RomanDuVin.ch is a monthly magazine specialized on the world of the wine in Swiss French. Inaugurated on April 5th 2005, it was elaborated further to a series of observations made by its chief editor during a university work dealing with the tasting and with his vocabulary in the Hispanic countries. This one realized that:
While for French, American or Spanish wines, a plentiful documentation is on internet at disposal of the curious, as regards the Helvetian vine growing, there is no interesting and independent platform of French-speaking Switzerland.
As regards the literature on the subject, bookshops propose almost only works written by foreign authors who, or know anything in the situation of the regional vineyard, or lose interest in it under pretext that they do not find our wines in their country of origin.
As regards the too rare evocations of the Swiss wine in the media or the publishing, they have difficulty in interesting a public of non-specialists and ignore that, in our time, the consumers, do not see any more the wine as a simple drink, but as the symbol of an art to live and on a culture.

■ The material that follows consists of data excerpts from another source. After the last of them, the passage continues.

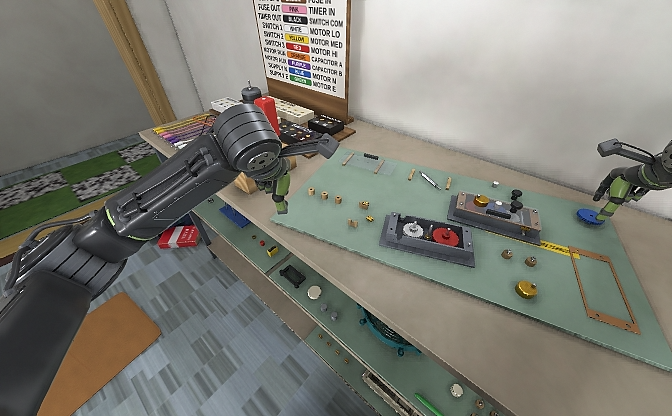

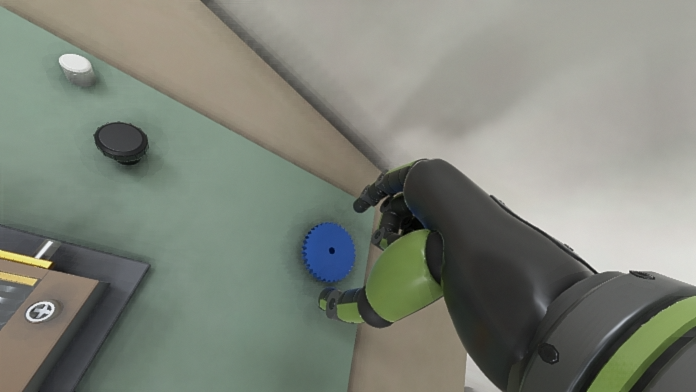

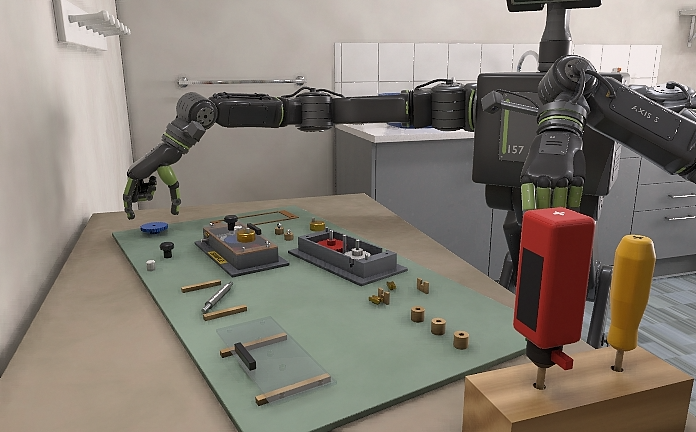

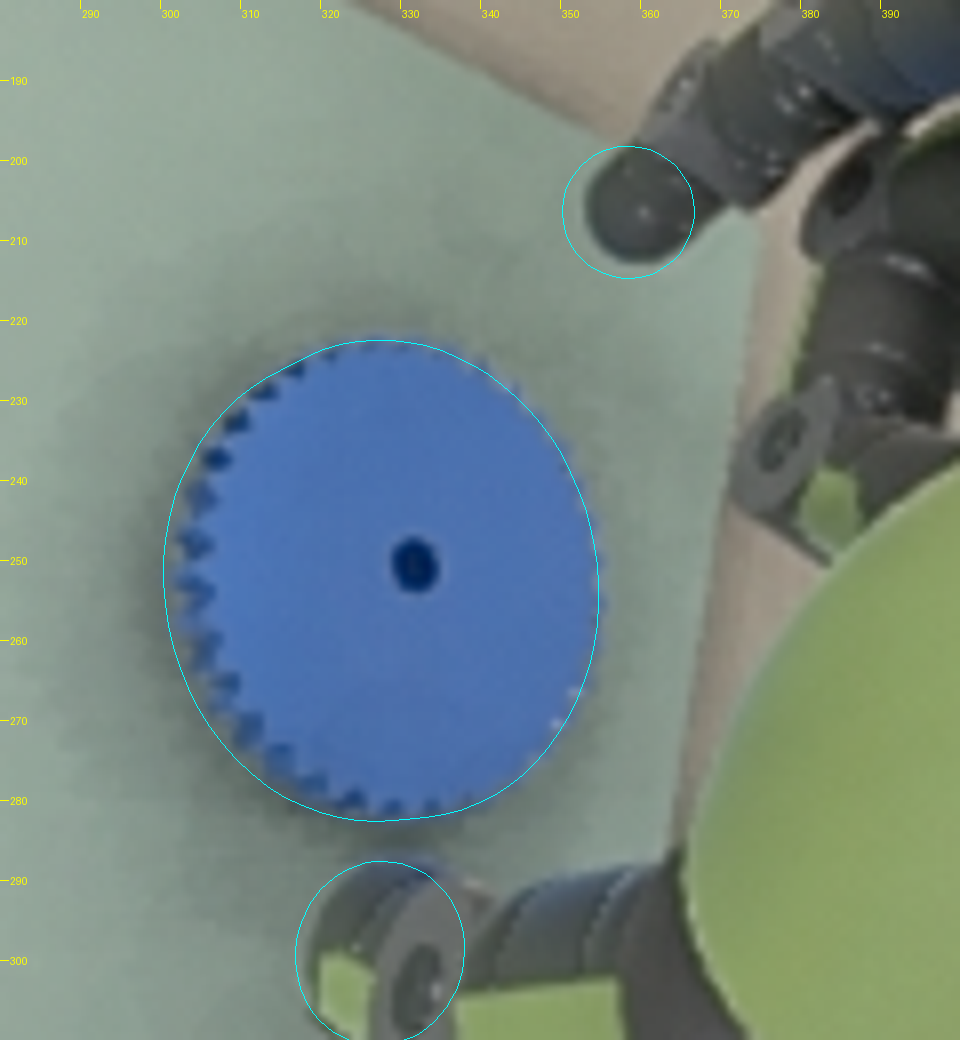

Without counting that most of them result from bodies of promotion and reflect more the concerns of these entities than they satisfy the curiosity of the reader.
Further to this absence of adapted documents, the public, the foreigner as well as native, considers that the Swiss wine is " without history(ies) ". Now nothing more wrong, the national vine growing made amazing progress these last decades. Without counting that it possesses traditions and sometimes vintage wines unique in the world, which give up not at all to those of their prestigious nearby.
RomanDuVin.ch embodies this will to rehabilitate this vine growing of French-speaking Switzerland " without history(ies) ". By presenting the traditions, the progress as well as the innovations of this vineyard Helvetian, but also its erring ways or its lapse, our website wishes to integrate into the circle of the amateurs of the Swiss wine these more feminine, younger public, and less wealthy, traditionally forgotten.